You can find the first part of our Ancient History of Bread series here.
Bread suffered exploitation at various times in different places; however, the most resounding example of its extensive politicization in ancient history occurred in the Roman Empire. You might be familiar with the metonymic Panem et circenses (Bread and circuses) coined by the satirical poet Juvenal. The expression was intended as a critique of the small-mindedness of the lower classes; nevertheless, it indirectly highlighted the strategy employed by Roman public officials to obtain and preserve consensus. Feeding and distracting the masses was the highway to a successful reign, hence many rulers took it, and never looked back.
Bread and Circuses
The practice of offering doles started with the lex frumentaria in 123 B.C. Through this legislation the Romans would import wheat from their provinces in Africa, Sicily and Sardinia to then distribute it at low prices to the poor. Later on, the wheat was handed out free of charge thanks to an updated version of the law tailored by Clodius. As Jacob reports, populations who benefitted from this dubious gift grew exponentially over the years, from forty thousand people in the year 72 B.C. to two hundred thousand during Julius Caesar’s reign (46-44 B.C.). Throughout this time and afterwards, grain came mostly from one location: Egypt.
The relationship between Rome and Egypt clearly shows the strategic importance that bread came to occupy in Roman politics.

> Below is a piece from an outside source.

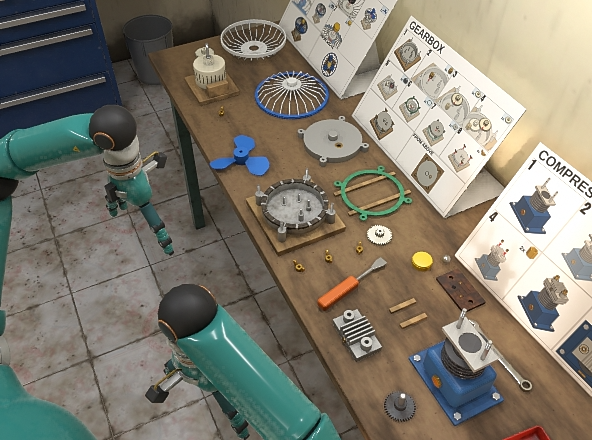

Egyptian wheat had been the obsession of many, but after Cleopatra’s death, Augustus made a pivotal move when he decided against the direct annexation of Egypt to the Empire, instead keeping the territory as his personal dominion. This decision led to a drastic change in Roman politics for a number of reasons.
First, Egypt didn’t belong to the Roman Empire, it belonged to Octavian Augustus as an individual. Profits coming from Egypt would be destined to the Emperor’s pockets, and he was free to do what he wanted with it. It was only thanks to the Emperor’s benevolence that the wheat continued being shipped to Rome and handed out to its people. Such charity established a direct link between the Emperor and the poorest individuals in society, strengthening his authority through the gratitude and respect from the disadvantaged. Augustus was smart to protect his most treasured possession; in fact he prohibited Senatorial travel to Egypt so that he could prevent any opposing political faction from causing uprisings in the land of pharaohs.

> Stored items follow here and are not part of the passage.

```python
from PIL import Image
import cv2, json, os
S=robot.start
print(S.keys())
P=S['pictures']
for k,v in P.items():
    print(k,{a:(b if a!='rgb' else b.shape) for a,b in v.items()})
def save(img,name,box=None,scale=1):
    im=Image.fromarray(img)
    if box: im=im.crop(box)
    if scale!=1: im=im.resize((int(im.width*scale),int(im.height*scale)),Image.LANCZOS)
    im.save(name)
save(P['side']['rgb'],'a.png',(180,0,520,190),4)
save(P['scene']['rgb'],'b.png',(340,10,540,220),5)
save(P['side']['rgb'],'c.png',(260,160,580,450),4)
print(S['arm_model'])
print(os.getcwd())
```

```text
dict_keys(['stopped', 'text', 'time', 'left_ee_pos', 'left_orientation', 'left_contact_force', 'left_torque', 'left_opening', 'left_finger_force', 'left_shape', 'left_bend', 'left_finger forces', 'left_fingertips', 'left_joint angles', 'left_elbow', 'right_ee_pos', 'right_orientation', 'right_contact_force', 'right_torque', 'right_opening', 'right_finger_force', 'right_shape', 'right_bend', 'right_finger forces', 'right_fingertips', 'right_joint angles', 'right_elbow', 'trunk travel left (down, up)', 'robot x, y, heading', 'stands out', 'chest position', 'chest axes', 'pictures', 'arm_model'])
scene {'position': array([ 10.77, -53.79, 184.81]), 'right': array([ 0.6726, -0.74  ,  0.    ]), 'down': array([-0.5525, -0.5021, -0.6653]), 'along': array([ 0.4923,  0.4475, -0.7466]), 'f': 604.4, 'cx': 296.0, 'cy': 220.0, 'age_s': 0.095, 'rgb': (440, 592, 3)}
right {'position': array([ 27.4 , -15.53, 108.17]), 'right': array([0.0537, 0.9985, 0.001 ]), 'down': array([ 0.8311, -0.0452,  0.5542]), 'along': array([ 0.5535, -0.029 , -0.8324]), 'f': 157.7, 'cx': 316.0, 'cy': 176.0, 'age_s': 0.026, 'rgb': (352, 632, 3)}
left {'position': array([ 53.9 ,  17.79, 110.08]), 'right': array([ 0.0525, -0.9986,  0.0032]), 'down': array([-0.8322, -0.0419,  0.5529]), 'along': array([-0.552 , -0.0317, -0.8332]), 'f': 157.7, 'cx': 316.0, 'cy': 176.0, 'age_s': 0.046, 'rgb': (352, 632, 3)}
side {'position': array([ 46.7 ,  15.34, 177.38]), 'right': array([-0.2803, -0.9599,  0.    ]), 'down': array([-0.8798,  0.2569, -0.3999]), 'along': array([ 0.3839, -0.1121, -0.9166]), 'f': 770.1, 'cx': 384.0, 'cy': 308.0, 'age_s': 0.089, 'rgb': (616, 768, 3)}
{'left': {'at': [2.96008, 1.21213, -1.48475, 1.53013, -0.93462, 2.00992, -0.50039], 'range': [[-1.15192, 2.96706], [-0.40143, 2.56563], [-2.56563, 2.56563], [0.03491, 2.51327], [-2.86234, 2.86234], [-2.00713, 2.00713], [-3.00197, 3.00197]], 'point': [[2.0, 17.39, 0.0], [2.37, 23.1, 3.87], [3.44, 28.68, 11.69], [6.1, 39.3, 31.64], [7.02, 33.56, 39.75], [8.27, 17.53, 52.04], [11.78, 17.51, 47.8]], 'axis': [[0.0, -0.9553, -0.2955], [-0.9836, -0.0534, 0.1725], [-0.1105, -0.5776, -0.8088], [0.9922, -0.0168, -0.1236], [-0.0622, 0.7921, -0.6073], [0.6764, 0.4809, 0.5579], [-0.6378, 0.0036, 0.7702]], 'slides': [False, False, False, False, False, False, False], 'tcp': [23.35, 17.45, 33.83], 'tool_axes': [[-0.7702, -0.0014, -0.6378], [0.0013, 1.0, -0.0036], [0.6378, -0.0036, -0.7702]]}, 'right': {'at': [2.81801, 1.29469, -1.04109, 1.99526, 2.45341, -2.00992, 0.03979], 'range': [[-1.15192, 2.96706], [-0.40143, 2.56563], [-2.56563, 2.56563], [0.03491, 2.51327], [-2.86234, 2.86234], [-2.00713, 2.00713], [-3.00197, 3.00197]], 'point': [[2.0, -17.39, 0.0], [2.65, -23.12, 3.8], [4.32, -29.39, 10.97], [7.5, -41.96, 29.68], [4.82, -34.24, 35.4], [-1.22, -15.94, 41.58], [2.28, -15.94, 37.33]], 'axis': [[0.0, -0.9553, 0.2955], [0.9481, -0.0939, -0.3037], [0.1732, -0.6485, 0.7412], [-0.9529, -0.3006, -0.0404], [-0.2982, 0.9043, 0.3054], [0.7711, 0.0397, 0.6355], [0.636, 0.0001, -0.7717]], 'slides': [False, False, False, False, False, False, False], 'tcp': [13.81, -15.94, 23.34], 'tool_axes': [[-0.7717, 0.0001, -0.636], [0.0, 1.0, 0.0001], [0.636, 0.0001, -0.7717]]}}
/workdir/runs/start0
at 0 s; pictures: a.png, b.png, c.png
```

Second, Egypt made up around one third of the total grain importation to Rome, thus without Egypt, an Emperor could not have fed the army and his needy subjects, two of the most important groups to appease if one wanted stable rule in the Eternal City. This was the reason why many of the most dangerous revolts in this period started from Egypt. Its control became the key variable in making or breaking a ruler. For instance, Vespasian in 69 A.D. blocked a Roman fleet trying to transport grain from Egypt to Rome, asserting that the Roman people would have their wheat only after his election. Rome couldn’t live without grains; therefore, surprise surprise, he was nominated Emperor that same year.

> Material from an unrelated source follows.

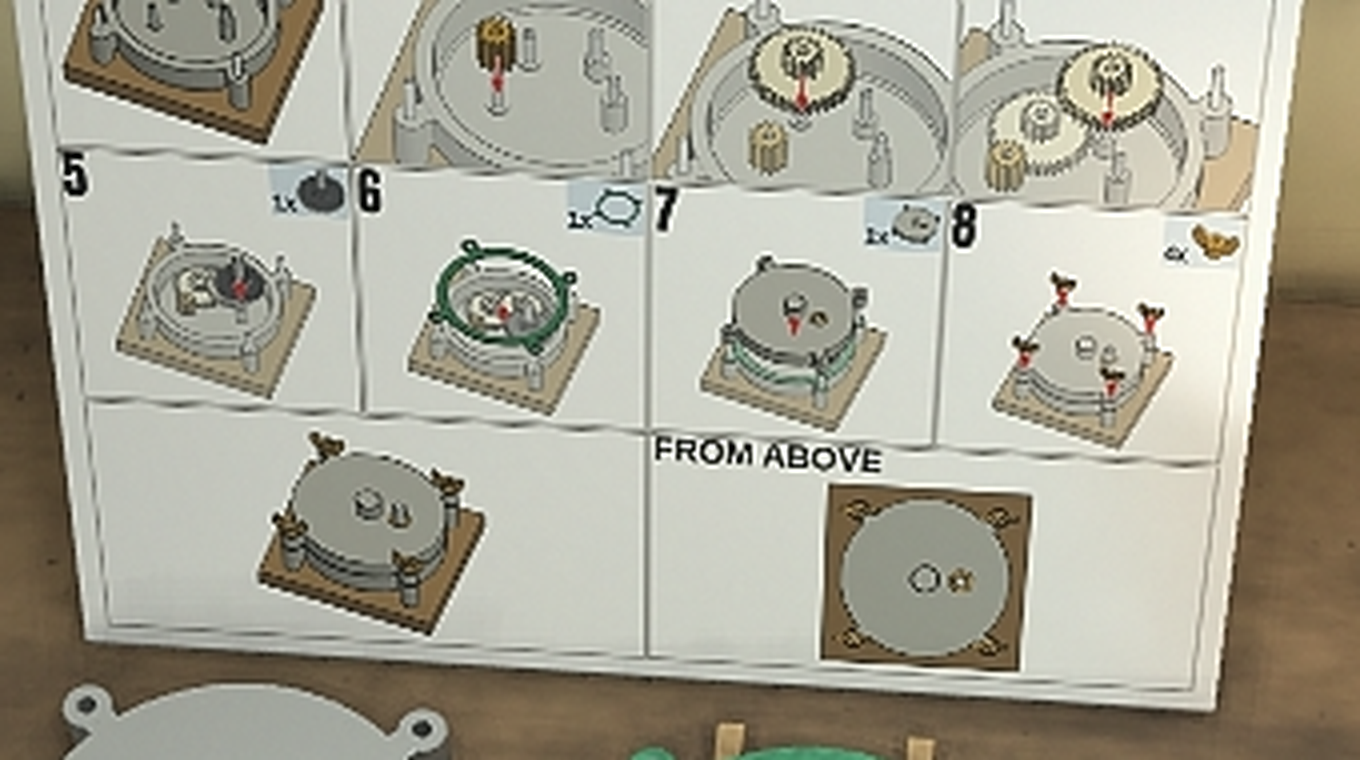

With time the lex frumentaria was once again revised and, under Aurelian (270-275 A.D.), instead of wheat, people began receiving two bread doles each. This revised practice of distributing doles had a dramatic socio-economic impact on the Empire’s future. The right to receive bread doles soon became hereditary, hence unemployment rose. The number of bureaucrats needed to sustain this system also grew causing an increase in public expenditure, meaning Roman provinces were progressively drained of their resources. More importantly, the Romans gradually lost their greatest strengths of pragmatism and military genius. These were suffocated by a relatively easy life. With vast portions of the population being fed directly by the Emperor, Romans were free to dwell in leisure rather than spend time determining how to sustain themselves. Once the Barbarians attacked, the Romans had simply become too weak.
The Art of Baking
The gloomy portrait of such an exploitative and self-destructive phase in Roman history should not outshine objectivity. It must be specified that bread’s introduction in the Empire meant positive improvement for some societal groups. When it was first introduced in Rome, the baking of bread was seen as a task reserved exclusively for stay-at-home females. However, around 172 B.C. the rising figure of the baker started gaining a certain level of esteem. The baker came to be regarded as a creative genius, a true artist. His craft was named ars pistorica (art of baking). Bakeries developed and expanded just like its workers’ role and Rome eventually enjoyed the services of two hundred and sixty bakeries, each presenting more or less the same structural characteristics. A Roman bakery generally had a kneading area, a leavening department and a space designated for grinding grain. Furthermore, a portion of the bakery was dedicated to ovens whose product could be sold in the store area. When the baker’s job started booming, some individuals distinguished themselves by gaining extraordinary connections, wealth, and expertise – all thanks to bread. An example is that of Marcus Virgilius Eurysaces, a freed slave turned baker who lived in the second half of the first century B.C.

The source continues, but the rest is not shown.